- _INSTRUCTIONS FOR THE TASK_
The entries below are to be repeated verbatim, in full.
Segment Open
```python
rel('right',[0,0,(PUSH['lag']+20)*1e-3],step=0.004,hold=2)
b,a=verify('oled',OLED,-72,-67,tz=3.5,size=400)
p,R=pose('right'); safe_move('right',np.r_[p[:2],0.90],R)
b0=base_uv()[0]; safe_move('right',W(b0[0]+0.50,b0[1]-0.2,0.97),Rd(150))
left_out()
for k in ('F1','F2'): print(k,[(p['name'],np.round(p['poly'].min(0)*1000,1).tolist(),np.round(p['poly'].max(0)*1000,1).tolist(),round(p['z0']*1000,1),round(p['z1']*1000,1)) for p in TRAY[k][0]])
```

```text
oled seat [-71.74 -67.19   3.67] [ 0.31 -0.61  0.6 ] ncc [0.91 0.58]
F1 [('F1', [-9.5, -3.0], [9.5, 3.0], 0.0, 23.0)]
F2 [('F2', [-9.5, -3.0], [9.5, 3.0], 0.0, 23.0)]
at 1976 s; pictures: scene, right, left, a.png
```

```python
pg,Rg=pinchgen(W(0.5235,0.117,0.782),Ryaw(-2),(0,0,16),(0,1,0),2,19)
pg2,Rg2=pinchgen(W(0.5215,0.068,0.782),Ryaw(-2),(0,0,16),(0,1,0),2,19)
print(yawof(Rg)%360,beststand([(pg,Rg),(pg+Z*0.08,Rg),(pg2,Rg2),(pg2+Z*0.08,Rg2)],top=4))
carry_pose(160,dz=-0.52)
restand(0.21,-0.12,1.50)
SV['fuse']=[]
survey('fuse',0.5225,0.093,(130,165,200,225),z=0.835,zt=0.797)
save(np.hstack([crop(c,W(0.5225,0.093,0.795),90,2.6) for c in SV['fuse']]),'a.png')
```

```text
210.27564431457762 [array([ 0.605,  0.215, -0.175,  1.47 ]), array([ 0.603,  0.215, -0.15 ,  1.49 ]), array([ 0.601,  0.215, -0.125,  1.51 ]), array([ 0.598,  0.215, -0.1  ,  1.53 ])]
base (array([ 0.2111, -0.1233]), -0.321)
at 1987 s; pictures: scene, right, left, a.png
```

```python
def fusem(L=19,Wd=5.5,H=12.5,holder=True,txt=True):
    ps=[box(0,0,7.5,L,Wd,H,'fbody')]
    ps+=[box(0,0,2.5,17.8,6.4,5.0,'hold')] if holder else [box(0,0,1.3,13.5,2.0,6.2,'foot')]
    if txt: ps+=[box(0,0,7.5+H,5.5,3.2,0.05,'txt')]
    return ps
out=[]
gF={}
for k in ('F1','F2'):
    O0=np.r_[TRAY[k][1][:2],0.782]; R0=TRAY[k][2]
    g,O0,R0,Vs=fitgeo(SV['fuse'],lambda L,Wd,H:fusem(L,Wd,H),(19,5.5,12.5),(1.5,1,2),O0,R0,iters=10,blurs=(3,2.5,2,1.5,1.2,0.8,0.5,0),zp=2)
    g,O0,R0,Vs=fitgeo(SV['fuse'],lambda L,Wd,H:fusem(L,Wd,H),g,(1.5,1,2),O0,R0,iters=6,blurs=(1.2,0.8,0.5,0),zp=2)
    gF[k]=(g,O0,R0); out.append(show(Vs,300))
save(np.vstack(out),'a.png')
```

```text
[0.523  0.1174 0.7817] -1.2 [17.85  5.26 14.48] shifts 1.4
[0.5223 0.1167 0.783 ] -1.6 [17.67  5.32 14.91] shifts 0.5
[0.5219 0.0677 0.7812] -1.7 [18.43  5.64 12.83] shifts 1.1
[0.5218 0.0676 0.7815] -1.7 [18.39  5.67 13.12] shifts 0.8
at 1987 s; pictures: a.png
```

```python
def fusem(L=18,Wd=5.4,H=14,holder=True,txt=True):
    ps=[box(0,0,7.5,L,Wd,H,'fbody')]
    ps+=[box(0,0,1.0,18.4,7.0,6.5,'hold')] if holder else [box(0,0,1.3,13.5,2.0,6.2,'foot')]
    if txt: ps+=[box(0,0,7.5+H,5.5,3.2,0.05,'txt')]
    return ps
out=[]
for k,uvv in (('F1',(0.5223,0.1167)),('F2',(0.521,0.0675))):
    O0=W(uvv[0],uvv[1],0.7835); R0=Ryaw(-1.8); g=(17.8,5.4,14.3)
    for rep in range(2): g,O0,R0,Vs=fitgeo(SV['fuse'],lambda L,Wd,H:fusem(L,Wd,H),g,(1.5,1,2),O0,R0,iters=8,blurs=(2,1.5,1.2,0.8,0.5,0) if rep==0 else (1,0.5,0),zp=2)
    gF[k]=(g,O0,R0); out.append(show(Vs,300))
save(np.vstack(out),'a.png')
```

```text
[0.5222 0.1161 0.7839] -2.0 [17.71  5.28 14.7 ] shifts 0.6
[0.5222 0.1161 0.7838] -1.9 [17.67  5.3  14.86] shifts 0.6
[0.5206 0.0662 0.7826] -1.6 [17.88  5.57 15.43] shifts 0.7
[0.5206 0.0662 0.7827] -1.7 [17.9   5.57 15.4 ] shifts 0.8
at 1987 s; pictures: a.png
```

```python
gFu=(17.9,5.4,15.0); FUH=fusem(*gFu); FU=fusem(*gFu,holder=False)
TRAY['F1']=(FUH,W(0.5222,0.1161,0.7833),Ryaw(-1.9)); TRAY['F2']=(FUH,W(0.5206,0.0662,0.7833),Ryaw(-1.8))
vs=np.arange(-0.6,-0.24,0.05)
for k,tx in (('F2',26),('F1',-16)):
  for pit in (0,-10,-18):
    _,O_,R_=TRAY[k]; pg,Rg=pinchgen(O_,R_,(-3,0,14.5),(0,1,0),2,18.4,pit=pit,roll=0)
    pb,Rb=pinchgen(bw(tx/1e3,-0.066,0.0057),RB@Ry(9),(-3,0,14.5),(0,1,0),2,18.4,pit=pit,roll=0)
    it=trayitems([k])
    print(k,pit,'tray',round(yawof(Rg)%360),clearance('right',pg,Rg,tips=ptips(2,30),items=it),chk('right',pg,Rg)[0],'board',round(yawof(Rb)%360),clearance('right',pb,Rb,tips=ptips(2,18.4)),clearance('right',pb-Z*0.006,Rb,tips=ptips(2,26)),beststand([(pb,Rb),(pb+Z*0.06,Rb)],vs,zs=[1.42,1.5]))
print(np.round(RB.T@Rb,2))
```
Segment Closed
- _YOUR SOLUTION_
```python
rel('right',[0,0,(PUSH['lag']+20)*1e-3],step=0.004,hold=2)
b,a=verify('oled',OLED,-72,-67,tz=3.5,size=400)
p,R=pose('right'); safe_move('right',np.r_[p[:2],0.90],R)
b0=base_uv()[0]; safe_move('right',W(b0[0]+0.50,b0[1]-0.2,0.97),Rd(150))
left_out()
for k in ('F1','F2'): print(k,[(p['name'],np.round(p['poly'].min(0)*1000,1).tolist(),np.round(p['poly'].max(0)*1000,1).tolist(),round(p['z0']*1000,1),round(p['z1']*1000,1)) for p in TRAY[k][0]])
```

```text
oled seat [-71.74 -67.19   3.67] [ 0.31 -0.61  0.6 ] ncc [0.91 0.58]
F1 [('F1', [-9.5, -3.0], [9.5, 3.0], 0.0, 23.0)]
F2 [('F2', [-9.5, -3.0], [9.5, 3.0], 0.0, 23.0)]
at 1976 s; pictures: scene, right, left, a.png
```

```python
pg,Rg=pinchgen(W(0.5235,0.117,0.782),Ryaw(-2),(0,0,16),(0,1,0),2,19)
pg2,Rg2=pinchgen(W(0.5215,0.068,0.782),Ryaw(-2),(0,0,16),(0,1,0),2,19)
print(yawof(Rg)%360,beststand([(pg,Rg),(pg+Z*0.08,Rg),(pg2,Rg2),(pg2+Z*0.08,Rg2)],top=4))
carry_pose(160,dz=-0.52)
restand(0.21,-0.12,1.50)
SV['fuse']=[]
survey('fuse',0.5225,0.093,(130,165,200,225),z=0.835,zt=0.797)
save(np.hstack([crop(c,W(0.5225,0.093,0.795),90,2.6) for c in SV['fuse']]),'a.png')
```

```text
210.27564431457762 [array([ 0.605,  0.215, -0.175,  1.47 ]), array([ 0.603,  0.215, -0.15 ,  1.49 ]), array([ 0.601,  0.215, -0.125,  1.51 ]), array([ 0.598,  0.215, -0.1  ,  1.53 ])]
base (array([ 0.2111, -0.1233]), -0.321)
at 1987 s; pictures: scene, right, left, a.png
```

```python
def fusem(L=19,Wd=5.5,H=12.5,holder=True,txt=True):
    ps=[box(0,0,7.5,L,Wd,H,'fbody')]
    ps+=[box(0,0,2.5,17.8,6.4,5.0,'hold')] if holder else [box(0,0,1.3,13.5,2.0,6.2,'foot')]
    if txt: ps+=[box(0,0,7.5+H,5.5,3.2,0.05,'txt')]
    return ps
out=[]
gF={}
for k in ('F1','F2'):
    O0=np.r_[TRAY[k][1][:2],0.782]; R0=TRAY[k][2]
    g,O0,R0,Vs=fitgeo(SV['fuse'],lambda L,Wd,H:fusem(L,Wd,H),(19,5.5,12.5),(1.5,1,2),O0,R0,iters=10,blurs=(3,2.5,2,1.5,1.2,0.8,0.5,0),zp=2)
    g,O0,R0,Vs=fitgeo(SV['fuse'],lambda L,Wd,H:fusem(L,Wd,H),g,(1.5,1,2),O0,R0,iters=6,blurs=(1.2,0.8,0.5,0),zp=2)
    gF[k]=(g,O0,R0); out.append(show(Vs,300))
save(np.vstack(out),'a.png')
```

```text
[0.523  0.1174 0.7817] -1.2 [17.85  5.26 14.48] shifts 1.4
[0.5223 0.1167 0.783 ] -1.6 [17.67  5.32 14.91] shifts 0.5
[0.5219 0.0677 0.7812] -1.7 [18.43  5.64 12.83] shifts 1.1
[0.5218 0.0676 0.7815] -1.7 [18.39  5.67 13.12] shifts 0.8
at 1987 s; pictures: a.png
```

```python
def fusem(L=18,Wd=5.4,H=14,holder=True,txt=True):
    ps=[box(0,0,7.5,L,Wd,H,'fbody')]
    ps+=[box(0,0,1.0,18.4,7.0,6.5,'hold')] if holder else [box(0,0,1.3,13.5,2.0,6.2,'foot')]
    if txt: ps+=[box(0,0,7.5+H,5.5,3.2,0.05,'txt')]
    return ps
out=[]
for k,uvv in (('F1',(0.5223,0.1167)),('F2',(0.521,0.0675))):
    O0=W(uvv[0],uvv[1],0.7835); R0=Ryaw(-1.8); g=(17.8,5.4,14.3)
    for rep in range(2): g,O0,R0,Vs=fitgeo(SV['fuse'],lambda L,Wd,H:fusem(L,Wd,H),g,(1.5,1,2),O0,R0,iters=8,blurs=(2,1.5,1.2,0.8,0.5,0) if rep==0 else (1,0.5,0),zp=2)
    gF[k]=(g,O0,R0); out.append(show(Vs,300))
save(np.vstack(out),'a.png')
```

```text
[0.5222 0.1161 0.7839] -2.0 [17.71  5.28 14.7 ] shifts 0.6
[0.5222 0.1161 0.7838] -1.9 [17.67  5.3  14.86] shifts 0.6
[0.5206 0.0662 0.7826] -1.6 [17.88  5.57 15.43] shifts 0.7
[0.5206 0.0662 0.7827] -1.7 [17.9   5.57 15.4 ] shifts 0.8
at 1987 s; pictures: a.png
```

```python
gFu=(17.9,5.4,15.0); FUH=fusem(*gFu); FU=fusem(*gFu,holder=False)
TRAY['F1']=(FUH,W(0.5222,0.1161,0.7833),Ryaw(-1.9)); TRAY['F2']=(FUH,W(0.5206,0.0662,0.7833),Ryaw(-1.8))
vs=np.arange(-0.6,-0.24,0.05)
for k,tx in (('F2',26),('F1',-16)):
  for pit in (0,-10,-18):
    _,O_,R_=TRAY[k]; pg,Rg=pinchgen(O_,R_,(-3,0,14.5),(0,1,0),2,18.4,pit=pit,roll=0)
    pb,Rb=pinchgen(bw(tx/1e3,-0.066,0.0057),RB@Ry(9),(-3,0,14.5),(0,1,0),2,18.4,pit=pit,roll=0)
    it=trayitems([k])
    print(k,pit,'tray',round(yawof(Rg)%360),clearance('right',pg,Rg,tips=ptips(2,30),items=it),chk('right',pg,Rg)[0],'board',round(yawof(Rb)%360),clearance('right',pb,Rb,tips=ptips(2,18.4)),clearance('right',pb-Z*0.006,Rb,tips=ptips(2,26)),beststand([(pb,Rb),(pb+Z*0.06,Rb)],vs,zs=[1.42,1.5]))
print(np.round(RB.T@Rb,2))
```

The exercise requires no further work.